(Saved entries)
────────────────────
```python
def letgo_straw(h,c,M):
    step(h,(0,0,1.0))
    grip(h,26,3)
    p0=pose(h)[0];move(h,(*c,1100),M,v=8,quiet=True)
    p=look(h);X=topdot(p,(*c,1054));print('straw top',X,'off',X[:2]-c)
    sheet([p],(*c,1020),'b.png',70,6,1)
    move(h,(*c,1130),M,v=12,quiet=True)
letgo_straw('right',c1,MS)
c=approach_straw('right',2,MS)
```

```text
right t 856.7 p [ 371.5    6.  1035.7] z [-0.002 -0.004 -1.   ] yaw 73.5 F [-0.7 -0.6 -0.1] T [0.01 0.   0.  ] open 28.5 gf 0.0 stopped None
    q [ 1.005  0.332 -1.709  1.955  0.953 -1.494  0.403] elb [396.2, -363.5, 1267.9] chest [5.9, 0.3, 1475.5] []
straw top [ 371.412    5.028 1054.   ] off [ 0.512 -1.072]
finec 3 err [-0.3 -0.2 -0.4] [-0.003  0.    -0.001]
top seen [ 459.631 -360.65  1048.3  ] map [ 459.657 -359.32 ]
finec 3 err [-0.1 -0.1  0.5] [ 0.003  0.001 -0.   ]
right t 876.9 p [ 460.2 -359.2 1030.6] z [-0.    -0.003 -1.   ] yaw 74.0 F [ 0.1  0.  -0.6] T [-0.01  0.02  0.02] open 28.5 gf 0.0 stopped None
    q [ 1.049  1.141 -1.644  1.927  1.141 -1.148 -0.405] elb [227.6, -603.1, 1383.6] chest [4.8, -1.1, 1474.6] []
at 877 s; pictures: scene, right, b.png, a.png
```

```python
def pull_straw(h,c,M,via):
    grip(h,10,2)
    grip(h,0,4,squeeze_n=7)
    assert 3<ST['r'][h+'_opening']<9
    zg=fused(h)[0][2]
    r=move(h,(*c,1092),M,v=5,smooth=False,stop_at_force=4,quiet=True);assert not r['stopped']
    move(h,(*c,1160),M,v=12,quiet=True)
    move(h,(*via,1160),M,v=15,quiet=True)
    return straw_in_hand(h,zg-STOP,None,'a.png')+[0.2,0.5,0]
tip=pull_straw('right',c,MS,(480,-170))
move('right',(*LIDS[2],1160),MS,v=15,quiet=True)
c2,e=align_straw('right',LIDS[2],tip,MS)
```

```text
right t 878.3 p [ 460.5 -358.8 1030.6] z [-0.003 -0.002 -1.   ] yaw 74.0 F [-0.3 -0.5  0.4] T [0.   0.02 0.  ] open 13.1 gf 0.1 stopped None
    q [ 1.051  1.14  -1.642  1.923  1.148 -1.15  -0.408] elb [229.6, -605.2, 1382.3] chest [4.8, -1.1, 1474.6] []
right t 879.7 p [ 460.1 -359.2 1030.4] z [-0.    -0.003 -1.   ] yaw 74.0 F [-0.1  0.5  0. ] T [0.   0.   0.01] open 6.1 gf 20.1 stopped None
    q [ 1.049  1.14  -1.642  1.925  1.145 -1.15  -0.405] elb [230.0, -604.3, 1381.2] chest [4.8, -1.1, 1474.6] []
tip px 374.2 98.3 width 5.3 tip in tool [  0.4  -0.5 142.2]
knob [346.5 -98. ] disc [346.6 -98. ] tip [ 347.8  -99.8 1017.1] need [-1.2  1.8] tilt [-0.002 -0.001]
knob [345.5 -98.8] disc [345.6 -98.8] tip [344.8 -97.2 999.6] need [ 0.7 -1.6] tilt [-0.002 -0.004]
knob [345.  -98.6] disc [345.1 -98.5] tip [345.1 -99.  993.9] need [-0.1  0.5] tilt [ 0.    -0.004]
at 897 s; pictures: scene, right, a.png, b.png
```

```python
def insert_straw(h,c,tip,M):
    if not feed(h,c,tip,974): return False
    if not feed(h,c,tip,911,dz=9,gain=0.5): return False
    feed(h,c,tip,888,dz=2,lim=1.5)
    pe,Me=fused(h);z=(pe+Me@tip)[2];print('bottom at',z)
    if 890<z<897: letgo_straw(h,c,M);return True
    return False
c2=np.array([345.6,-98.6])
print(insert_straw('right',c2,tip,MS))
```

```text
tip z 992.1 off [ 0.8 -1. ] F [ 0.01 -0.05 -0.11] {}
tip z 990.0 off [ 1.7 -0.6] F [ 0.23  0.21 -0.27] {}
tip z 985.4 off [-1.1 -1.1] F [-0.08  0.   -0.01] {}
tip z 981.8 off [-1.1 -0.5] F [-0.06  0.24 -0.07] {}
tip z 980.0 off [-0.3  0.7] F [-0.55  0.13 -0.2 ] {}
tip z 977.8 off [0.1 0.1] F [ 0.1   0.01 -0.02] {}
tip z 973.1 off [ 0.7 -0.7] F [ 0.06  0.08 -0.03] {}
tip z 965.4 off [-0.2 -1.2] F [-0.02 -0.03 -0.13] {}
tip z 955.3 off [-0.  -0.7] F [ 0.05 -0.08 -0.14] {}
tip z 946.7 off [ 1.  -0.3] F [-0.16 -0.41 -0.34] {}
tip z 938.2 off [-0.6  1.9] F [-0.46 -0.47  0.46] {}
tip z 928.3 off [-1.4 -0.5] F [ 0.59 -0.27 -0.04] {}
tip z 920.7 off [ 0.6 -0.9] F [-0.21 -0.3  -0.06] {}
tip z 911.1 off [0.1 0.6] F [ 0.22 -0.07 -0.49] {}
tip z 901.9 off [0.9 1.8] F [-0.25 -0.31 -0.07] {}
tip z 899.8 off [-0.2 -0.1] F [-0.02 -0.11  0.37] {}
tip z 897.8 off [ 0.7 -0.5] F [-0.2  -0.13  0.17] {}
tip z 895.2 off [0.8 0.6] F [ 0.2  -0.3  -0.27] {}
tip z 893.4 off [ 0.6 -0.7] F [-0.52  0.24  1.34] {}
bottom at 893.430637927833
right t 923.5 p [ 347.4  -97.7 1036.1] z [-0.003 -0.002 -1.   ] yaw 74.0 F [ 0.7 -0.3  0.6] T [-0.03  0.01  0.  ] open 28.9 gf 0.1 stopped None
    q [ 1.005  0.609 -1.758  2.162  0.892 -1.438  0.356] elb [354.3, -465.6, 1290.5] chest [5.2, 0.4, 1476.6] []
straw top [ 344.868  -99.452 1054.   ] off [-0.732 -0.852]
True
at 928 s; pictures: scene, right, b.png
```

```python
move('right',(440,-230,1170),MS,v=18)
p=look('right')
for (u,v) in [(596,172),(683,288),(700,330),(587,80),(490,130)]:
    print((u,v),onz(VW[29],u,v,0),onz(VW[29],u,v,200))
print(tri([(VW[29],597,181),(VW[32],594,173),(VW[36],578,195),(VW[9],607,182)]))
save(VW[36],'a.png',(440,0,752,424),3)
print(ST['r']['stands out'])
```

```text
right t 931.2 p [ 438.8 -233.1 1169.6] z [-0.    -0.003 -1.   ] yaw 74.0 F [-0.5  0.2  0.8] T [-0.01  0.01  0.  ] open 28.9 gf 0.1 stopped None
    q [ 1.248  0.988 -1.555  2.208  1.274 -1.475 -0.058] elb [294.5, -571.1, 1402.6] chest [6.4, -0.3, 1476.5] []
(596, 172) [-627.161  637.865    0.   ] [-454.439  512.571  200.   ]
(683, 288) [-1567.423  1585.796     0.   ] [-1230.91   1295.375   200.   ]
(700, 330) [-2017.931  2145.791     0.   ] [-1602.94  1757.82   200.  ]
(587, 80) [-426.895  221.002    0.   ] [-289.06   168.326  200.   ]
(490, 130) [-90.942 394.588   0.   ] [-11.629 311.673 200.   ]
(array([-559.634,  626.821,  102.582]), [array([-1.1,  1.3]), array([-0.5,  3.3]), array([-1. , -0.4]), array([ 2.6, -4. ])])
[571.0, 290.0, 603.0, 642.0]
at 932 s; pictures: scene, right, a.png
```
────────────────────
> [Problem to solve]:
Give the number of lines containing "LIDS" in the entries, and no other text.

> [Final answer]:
2